Encoding errors are silent killers. If you pass a Dart string containing characters outside the BMP, UTF-16 encoding splits them into surrogate pairs. C strings do not understand surrogates. The result is garbled text. Always convert to UTF-8 before crossing the boundary. The toNativeUtf8 method handles this conversion.
Raw pointers are wild animals. Leash them with unsafe and checks.
Decision: manual FFI or bridge tools
Use flutter_rust_bridge when you need a robust, generated bridge that handles string encoding, memory management, and async calls automatically. It saves weeks of boilerplate and reduces memory leak risk. The tool generates Dart and Rust code from a single interface definition.

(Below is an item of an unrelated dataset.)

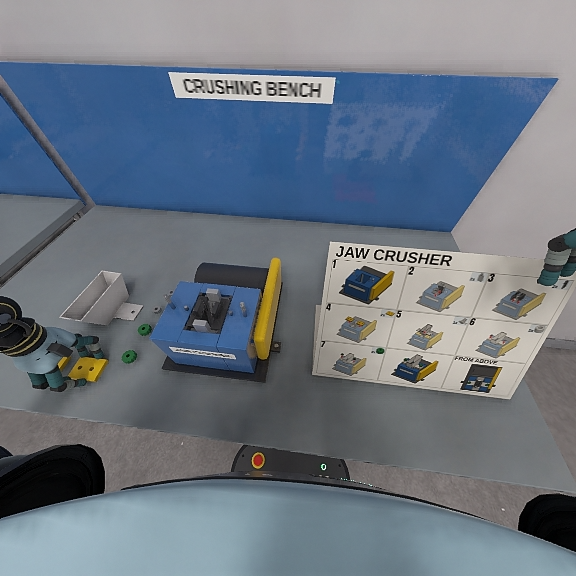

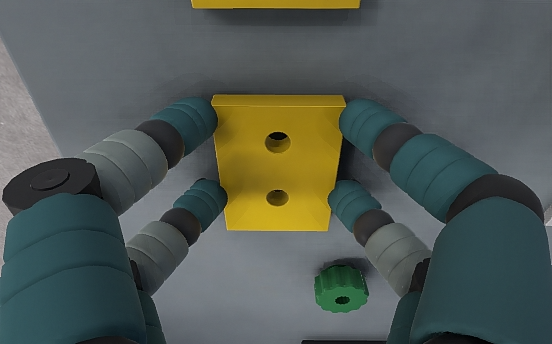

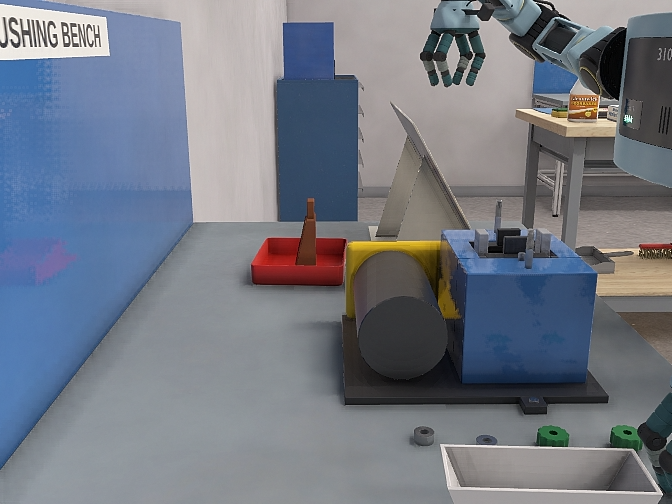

Use manual FFI with extern "C" when you are building a tiny, stable interface with a single function and want zero dependencies. Keep the API surface minimal. Manual FFI is fine for a math library with a few number-crunching functions.
Use dart:ffi directly on desktop and web when you want to skip the platform channel overhead and call the Rust library from Dart without native glue code. This works on macOS, Windows, Linux, and WebAssembly. The dart:ffi API is available on all these platforms.
Reach for platform channels when you are already writing native Kotlin or Swift code and just need to forward the call to Rust. The overhead is negligible for most UI interactions. Platform channels are the legacy approach for Android and iOS. They require more native code but integrate well with existing native projects.
Pick the tool that matches your pain. Boilerplate kills projects faster than bugs.